Ghami shook Esteban’s hand at the head of the gangplank. “If your steering problem isn’t corrected by morning, you must notify the Bandar Abbas port authorities. They may need to tow your vessel farther from the shipping lanes and into the harbor.”

“We’ll get this pig fixed soon enough,” Esteban said. “She’s tired, but there’s still life in the old Norego.” Ghami threw him a skeptical look. He descended to the patrol boat and nodded to his crewmen when he and Khatahani were aboard. The line was cast off, and the boat accelerated away from the tired freighter, its wake clean and white against the dark salty water.

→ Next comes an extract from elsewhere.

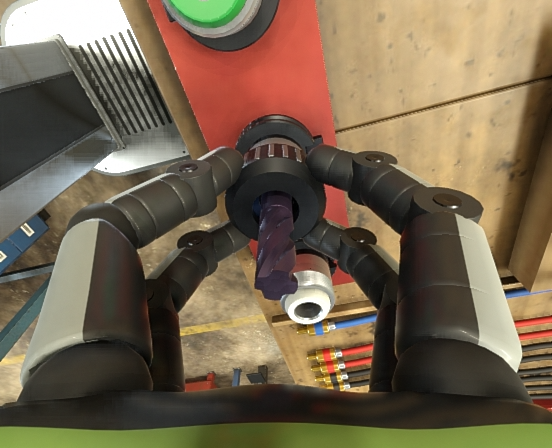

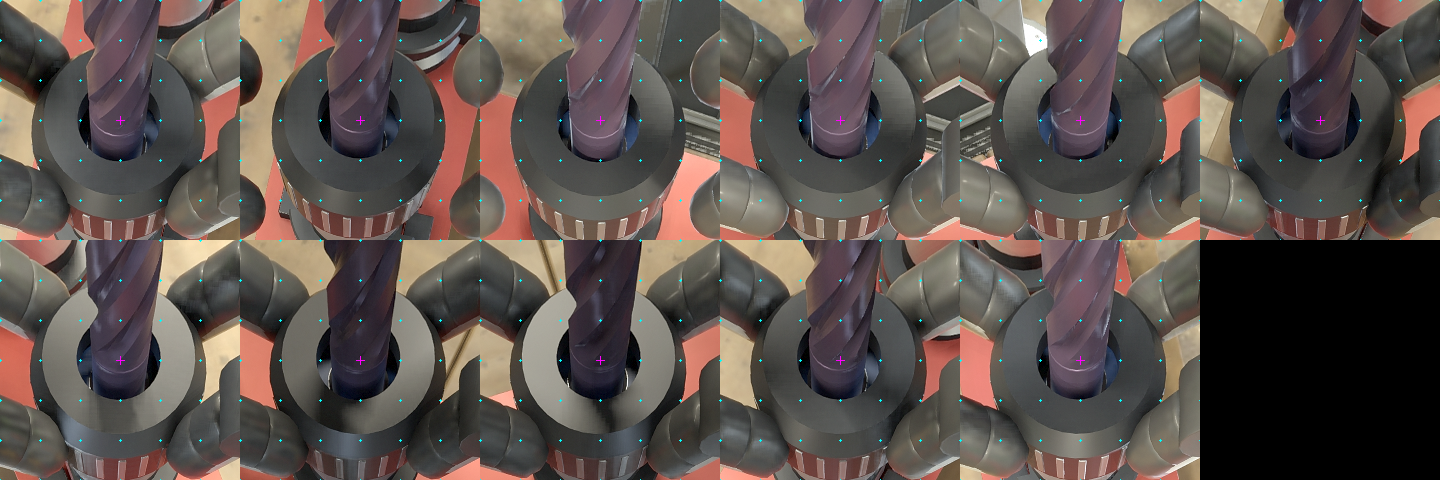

Standing at the rail, Esteban made to wave at the Iranian vessel if any of her crew looked back, but it was as if they couldn’t distance themselves from the Norego fast enough. The captain scratched his ample belly and watched the patrol craft vanish into the distance. When it was no more than a speck, a second man emerged from the superstructure. He was older than Esteban, with a fringe of thinning auburn hair wreathing his otherwise-bald head. He had alert brown eyes and an easygoing demeanor, and while he’d done a good job keeping himself in shape, a slight paunch pressed at his beltline.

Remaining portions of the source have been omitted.